The Irish actress never has to face the problem of a home or a career … We don’t worry which one comes first, because they blend together … There is no conscious placing of either home or career above the other ..

Her adoration for her husband is evident as she describes how:

‘He understands my interest in my professional work and encourages me in it.’

And in Detroit in 1933, she said:

**TAKE HEED SINGLE LADIES – GOOD ADVICE COMING UP!**

” I consider [my husband’s] wishes before anything else. If you don’t consider each other and if you don’t love each other enough, marriage is left holding the bag. … My husband never forces his will on me. He considers me capable of making up my own mind and he is a darling. Know why? He’s an American!”

May Craig knew how lucky she was to be married to an American man, who accepted their somewhat unconventional arrangement. Tragically, less than four months after giving this interview, May Craig found herself a widow. Arthur Shields, Barry Fitzgerald and other Abbey stars visited her at her home on Clonliffe Road after Vincent died suddenly at the age of forty-one and they stood with her at the funeral. Soon afterwards, she bought a house in Booterstown and her sister Madge came to live with her to help raise the children.

In the heap of yellowing papers UCD are guarding, there is a touching description of the forty-four-year-old widow attending a first night at the Gate Theatre less than a year after her husband’s death, accompanied by her sixteen-year-old son. The social columnist for the Dublin Evening Mail describes him as ‘very manly’, standing erect and gallantly by his mother, in the place of his father.

Putting her grief behind her, May Craig continued to perform until close to her death in 1972, including in small parts in films.

The Evening Mail encountered Reggie again in September 1936, when May Craig took full advantage of a mild and bright Sunday afternoon to throw a garden party in her house in Booterstown.
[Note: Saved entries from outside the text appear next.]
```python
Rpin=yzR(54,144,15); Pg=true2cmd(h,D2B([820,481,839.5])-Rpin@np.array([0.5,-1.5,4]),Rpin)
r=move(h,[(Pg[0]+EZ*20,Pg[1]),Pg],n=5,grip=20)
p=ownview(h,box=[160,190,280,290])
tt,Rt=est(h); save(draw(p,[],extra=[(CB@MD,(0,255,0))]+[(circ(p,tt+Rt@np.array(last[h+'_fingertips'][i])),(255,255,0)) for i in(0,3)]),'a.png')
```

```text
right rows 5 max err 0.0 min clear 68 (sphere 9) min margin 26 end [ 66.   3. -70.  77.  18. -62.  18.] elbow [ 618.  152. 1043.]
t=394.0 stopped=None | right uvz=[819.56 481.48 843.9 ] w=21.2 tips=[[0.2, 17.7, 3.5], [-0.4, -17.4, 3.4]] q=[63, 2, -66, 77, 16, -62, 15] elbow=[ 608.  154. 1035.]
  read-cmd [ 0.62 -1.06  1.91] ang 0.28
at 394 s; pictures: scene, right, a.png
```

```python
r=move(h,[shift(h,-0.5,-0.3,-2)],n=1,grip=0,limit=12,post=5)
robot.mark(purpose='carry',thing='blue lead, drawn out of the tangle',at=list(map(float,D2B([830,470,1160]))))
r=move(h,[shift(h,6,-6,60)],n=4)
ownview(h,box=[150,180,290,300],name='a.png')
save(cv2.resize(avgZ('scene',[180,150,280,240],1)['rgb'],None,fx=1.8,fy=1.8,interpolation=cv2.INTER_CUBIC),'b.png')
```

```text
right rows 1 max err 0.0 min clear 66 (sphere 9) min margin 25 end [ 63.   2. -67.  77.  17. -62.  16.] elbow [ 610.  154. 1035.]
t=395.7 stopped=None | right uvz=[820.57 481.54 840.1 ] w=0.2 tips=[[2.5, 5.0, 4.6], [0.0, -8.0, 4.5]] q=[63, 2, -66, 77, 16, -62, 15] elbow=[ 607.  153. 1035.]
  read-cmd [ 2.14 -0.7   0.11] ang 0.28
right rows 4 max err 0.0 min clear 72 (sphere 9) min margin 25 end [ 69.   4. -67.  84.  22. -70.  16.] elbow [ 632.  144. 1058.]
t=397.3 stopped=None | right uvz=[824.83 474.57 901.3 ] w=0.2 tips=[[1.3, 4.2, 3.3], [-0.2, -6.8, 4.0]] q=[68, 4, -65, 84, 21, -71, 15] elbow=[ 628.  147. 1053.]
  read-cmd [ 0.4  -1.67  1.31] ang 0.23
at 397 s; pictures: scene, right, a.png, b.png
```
She served cocktails, mixed to a special recipe she had picked up on tour in United States, and her daughters handed around plates of scrumptious ‘dainties’. In one of the elegantly furnished drawing rooms, music was playing while members of the Abbey Company mixed with the guests of honour, some visiting American friends in the garden.

Was the host watching her guests closely as the cocktails flowed and the music spilled out into the garden?

Did Bazie Magee drink too much and attack Aideen for her shameless flirting?

Did somebody see Aideen and Arthur talking a little too intimately?

As the bottles emptied, the press left, and the autumn air cooled, who was the first to leave? And who was the last?

Could such a dignified and elegant woman send such a venomous letter?

I wonder.

The finger wavers and moves on.

Who is next in my Spreadsheet? Shelah Richards I’ve covered, so next are Maureen Delaney and Ria Mooney.

The answer may be in the cells.

2 comments on “19 – Whodunnit? – And The Spreadsheet Solution

  1. Yes! even better than Agatha Christie! I’m dying to know who did it.
    Wonder if WB replied or if a later letter from Georgina cast more light?

  2. Until you’ve experienced it, it’s hard to believe what some women can get up to when threatened! It can be your sophistication, your intelligence, your talent. It can be something far less obvious like thinking outside the box, being free enough to be yourself despite convention.
    Who was vulnerable enough/insecure enough to be threatened?